Saigal Saroj, Pinelli Janet, Hoult Lorraine, Kim M Marie, Boyle Michael
Department of Pediatrics, McMaster University, Hamilton, Ontario, Canada.
Pediatrics. 2003 May;111(5 Pt 1):969-75. doi: 10.1542/peds.111.5.969.
We have previously shown that infants who were extremely low birth weight (ELBW) are particularly vulnerable to problems related to inattention and hyperactivity at school age. It is not known whether these problems persist to adolescence.
To explore and compare the levels of psychopathology in a regional cohort of ELBW infants and sociodemographically matched term controls as reported by teens and their parents.
DESIGN/METHODS: Cross-sectional cohort study/geographically defined region.
TEENS: ELBW 141/169 (83%) and control 122/145 (84%), aged 12 to 16 years. PARENTS: ELBW 143/169 (85%) and control 123/145 (85%). Both cohorts and their parents completed the Ontario Child Health Study-Revised questionnaire with 6 behavioral subsca1es: conduct disorder, oppositional defiant disorder, attention-deficit/hyperactivity disorder (ADHD), overanxious, separation anxiety, and depression.
By teen self-report, there were no significant differences between ELBW and control teens on any of the 6 subscale scores. However, parents of ELBW teens reported significantly higher scores than parents of control for depression and ADHD based on 2-way analysis of variance (group x gender). Comparison within teen/parent dyads showed that both cohorts of teens reported significantly higher scores than their parents. Multivariable analyses on behavioral subscale scores demonstrated a number of variables that were significant predictors by parent report: group (ELBW vs control), gender, family function, developmental quotient, maternal mood, and socioeconomic status; no predictors were significant by teen report. There were no statistically significant interaction effects for any of the models. These models explained a greater percent of the variance in behavioral scores for parents than for teens (12.5%-22.0% vs 3.4%-8.2%). Results were similar when teens with neurosensory impairment were excluded.

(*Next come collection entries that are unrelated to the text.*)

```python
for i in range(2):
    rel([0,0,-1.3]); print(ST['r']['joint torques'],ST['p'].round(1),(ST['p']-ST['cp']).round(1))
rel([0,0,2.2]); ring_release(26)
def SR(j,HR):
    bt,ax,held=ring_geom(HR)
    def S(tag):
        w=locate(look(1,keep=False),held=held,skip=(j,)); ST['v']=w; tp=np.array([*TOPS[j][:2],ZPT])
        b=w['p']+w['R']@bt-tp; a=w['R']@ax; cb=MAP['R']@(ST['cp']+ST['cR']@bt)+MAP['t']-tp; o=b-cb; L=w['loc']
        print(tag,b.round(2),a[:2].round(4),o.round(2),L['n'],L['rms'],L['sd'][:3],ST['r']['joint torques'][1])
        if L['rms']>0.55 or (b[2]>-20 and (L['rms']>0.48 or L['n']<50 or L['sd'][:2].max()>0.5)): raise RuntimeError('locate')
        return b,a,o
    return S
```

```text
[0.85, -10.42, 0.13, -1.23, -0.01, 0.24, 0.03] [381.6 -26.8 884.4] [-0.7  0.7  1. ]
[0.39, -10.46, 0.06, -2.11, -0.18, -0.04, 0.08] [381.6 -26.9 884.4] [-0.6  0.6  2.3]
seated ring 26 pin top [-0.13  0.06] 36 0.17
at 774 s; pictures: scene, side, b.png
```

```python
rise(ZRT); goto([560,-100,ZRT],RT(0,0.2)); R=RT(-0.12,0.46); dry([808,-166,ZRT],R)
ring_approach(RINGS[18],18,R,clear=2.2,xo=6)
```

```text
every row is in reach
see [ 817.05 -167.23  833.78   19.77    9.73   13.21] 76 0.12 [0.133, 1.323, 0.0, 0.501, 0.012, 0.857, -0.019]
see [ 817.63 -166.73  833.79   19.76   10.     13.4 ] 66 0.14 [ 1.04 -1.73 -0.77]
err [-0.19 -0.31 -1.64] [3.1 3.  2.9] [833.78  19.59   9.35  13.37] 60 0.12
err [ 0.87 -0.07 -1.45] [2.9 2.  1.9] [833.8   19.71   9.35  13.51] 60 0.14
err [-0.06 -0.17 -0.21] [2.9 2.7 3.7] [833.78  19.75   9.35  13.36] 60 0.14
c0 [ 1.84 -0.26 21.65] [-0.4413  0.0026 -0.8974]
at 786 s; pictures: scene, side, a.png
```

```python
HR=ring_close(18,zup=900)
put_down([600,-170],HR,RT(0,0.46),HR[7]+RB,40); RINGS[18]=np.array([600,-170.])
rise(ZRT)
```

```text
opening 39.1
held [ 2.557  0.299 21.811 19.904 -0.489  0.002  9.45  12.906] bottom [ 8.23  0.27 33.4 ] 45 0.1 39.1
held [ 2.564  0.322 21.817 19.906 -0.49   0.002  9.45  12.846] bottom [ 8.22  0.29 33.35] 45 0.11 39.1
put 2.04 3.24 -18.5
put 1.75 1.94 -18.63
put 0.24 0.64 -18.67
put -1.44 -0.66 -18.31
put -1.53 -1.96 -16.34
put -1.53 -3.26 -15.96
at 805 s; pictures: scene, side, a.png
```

This study is unique in the inclusion of both parent and teen self-report of behaviors. Significant differences were apparent only by parent report for ADHD and depression among ELBW teens. Significant predictors of behavioral scores for parents include group, gender, family function, developmental quotient, maternal mood, and socioeconomic status.
我们之前已经表明,极低出生体重(ELBW)的婴儿在学龄期特别容易出现与注意力不集中和多动相关的问题。目前尚不清楚这些问题是否会持续到青春期。
探讨并比较青少年及其父母报告的ELBW婴儿区域队列和社会人口统计学匹配的足月儿对照的心理病理学水平。
设计/方法:横断面队列研究/地理界定区域。
青少年:ELBW组141/169(83%),对照组122/145(84%),年龄12至16岁。父母:ELBW组143/169(85%),对照组123/145(85%)。两个队列及其父母均完成了安大略儿童健康研究修订版问卷,该问卷有6个行为子量表:品行障碍、对立违抗障碍、注意力缺陷/多动障碍(ADHD)、过度焦虑、分离焦虑和抑郁。
根据青少年自我报告,ELBW青少年和对照青少年在6个子量表得分中的任何一项上均无显著差异。然而,基于双向方差分析(组×性别),ELBW青少年的父母报告的抑郁和ADHD得分显著高于对照组的父母。青少年/父母二元组内的比较显示,两个队列的青少年报告的得分均显著高于其父母。对行为子量表得分的多变量分析表明,父母报告中有多个变量是显著的预测因素:组(ELBW与对照)、性别、家庭功能、发育商、母亲情绪和社会经济地位;青少年报告中没有显著的预测因素。任何模型均无统计学上显著的交互作用。这些模型解释的父母行为得分方差百分比高于青少年(12.5%-22.0%对3.4%-8.2%)。排除有神经感觉障碍的青少年后结果相似。
本研究的独特之处在于纳入了父母和青少年对行为的自我报告。仅父母报告显示ELBW青少年在ADHD和抑郁方面存在显著差异。父母行为得分的显著预测因素包括组、性别、家庭功能、发育商、母亲情绪和社会经济地位。